When he didn’t get any response, the man rubbed his eyes and looked at the screen. It was only then that he realized his view was blocked by a shortish, pudgy man with patchy brown hair and a double chin. Bolton smiled widely, revealing front teeth desperately in need of dental work, as several of them jutted in different directions. His bright, intense brown eyes never blinked.
Then, as if a starting bell had gone off at a horse race, he leapt forward and sank the carving knife into the center of Clint’s chest. Hannah couldn’t see her foster father’s face, only the back of him as his body stiffened briefly and then sagged back into the chair. He never made a sound.
Bolton looked over at her and shrugged as if to say, “I thought there’d be more to it.”
Hannah knew she should be freaking out. And she was sure that reaction would come. But in that moment after Caryn and Clint were butchered, she didn’t have much of a reaction at all. She wished she could have but it just wasn’t in her, not after everything else.
Only two months earlier, she’d gone through something equally traumatic. She and her adoptive parents had been kidnapped from their San Fernando Valley home and transported to a big mansion near downtown L.A. That time the perpetrator was an older man, likely in his fifties, and he was much less playful. Later she would learn that his name was Xander Thurman and that he was a notorious serial killer.

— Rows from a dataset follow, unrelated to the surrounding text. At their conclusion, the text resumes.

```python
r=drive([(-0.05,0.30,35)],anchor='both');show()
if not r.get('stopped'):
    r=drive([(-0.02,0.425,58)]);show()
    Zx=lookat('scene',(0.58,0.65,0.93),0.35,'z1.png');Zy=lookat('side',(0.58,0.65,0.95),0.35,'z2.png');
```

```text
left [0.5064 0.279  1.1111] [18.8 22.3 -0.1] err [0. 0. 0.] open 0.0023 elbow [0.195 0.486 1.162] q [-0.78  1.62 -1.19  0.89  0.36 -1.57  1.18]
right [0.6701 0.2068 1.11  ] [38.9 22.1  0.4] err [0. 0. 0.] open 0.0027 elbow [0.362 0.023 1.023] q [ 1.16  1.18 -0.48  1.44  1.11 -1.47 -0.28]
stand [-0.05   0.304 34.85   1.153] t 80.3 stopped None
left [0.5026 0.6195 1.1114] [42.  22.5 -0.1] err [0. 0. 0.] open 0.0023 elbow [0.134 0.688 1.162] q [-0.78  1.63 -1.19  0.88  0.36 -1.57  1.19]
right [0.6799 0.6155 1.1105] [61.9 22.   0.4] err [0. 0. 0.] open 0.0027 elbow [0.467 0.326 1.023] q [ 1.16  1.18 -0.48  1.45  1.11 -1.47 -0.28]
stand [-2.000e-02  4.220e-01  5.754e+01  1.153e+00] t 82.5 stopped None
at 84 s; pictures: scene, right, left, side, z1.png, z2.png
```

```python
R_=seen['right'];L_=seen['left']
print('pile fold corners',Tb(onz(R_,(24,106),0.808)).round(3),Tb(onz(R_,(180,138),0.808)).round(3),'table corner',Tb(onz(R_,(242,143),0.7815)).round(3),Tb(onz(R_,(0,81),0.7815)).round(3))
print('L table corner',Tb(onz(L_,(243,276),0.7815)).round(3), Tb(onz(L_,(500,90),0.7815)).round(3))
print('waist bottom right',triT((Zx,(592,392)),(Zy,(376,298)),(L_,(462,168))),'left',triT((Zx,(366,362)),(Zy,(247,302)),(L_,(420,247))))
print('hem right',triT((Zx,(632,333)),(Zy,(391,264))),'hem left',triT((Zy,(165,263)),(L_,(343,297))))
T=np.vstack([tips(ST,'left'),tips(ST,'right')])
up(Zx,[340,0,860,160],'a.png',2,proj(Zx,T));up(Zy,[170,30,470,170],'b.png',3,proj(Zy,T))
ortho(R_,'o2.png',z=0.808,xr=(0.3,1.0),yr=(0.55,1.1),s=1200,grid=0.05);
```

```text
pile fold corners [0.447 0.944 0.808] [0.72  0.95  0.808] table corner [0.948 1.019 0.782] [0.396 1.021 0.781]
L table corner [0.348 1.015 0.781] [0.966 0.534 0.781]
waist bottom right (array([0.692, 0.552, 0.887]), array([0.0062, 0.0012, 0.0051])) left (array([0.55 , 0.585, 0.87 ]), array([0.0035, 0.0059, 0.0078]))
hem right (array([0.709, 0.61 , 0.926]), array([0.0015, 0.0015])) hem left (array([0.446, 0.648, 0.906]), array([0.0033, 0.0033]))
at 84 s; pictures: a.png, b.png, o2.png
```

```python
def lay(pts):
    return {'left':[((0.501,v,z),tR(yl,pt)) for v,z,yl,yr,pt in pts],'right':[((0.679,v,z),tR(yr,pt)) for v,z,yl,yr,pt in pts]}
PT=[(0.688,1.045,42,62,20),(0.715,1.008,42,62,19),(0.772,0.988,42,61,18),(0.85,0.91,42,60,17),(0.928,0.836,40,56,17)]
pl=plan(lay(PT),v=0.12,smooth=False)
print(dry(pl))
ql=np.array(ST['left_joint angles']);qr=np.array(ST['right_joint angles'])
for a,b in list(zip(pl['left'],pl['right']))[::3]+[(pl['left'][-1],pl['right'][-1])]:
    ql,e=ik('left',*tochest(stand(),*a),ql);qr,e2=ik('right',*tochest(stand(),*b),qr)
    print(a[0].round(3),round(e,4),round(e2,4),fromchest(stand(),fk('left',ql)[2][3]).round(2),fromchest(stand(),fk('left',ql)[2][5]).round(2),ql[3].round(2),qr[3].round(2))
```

But at the time, all she knew was that she’d been brought to this strange house by this strange man. He tied her to a chair and made her watch as he proceeded to torture her adoptive parents. He left for a while before returning to finish what he’d started. Then a woman—Hannah later discovered she was a criminal profiler named Jessie Hunt—came into the house, apparently looking for him. He surprised and attacked her, knocking her out.
While she was unconscious, he strapped her arms to a ceiling beam. When she came to, he tortured her as well. The two of them engaged in a vicious verbal back and forth that was mostly lost on Hannah. Eventually, the woman’s quick thinking gave her the upper hand, which led to a ferocious fight that left the man dead and the woman in awful shape.
Hannah managed to free herself and get help. She didn’t remember much of the night beyond that, other than that the EMTs had to sedate her because she started to lose it. When she woke up, she was in the hospital. After questioning by multiple detectives, she was sent briefly to a group home and then to live with Caryn and Clint.
The next several months were a blur. She tried to go to school but found focusing difficult. The county got her a tutor to home school her and that went a little better. She cut her hair pixie-short so that when she looked in the mirror, she wasn’t reminded of the girl from the family photos, the photos of a family that no longer existed.
It didn’t really work. Her hair was still sandy blonde, her eyes were still green, and her long legs still made her look like a baby giraffe. She was still Hannah, whatever that meant.
Somewhere in that period, a detective came to follow up on the statement she provided the day after the attack. She repeated what happened, only this time it felt like she was reporting it from a distance, like she hadn’t actually been a participant in the events that destroyed her family.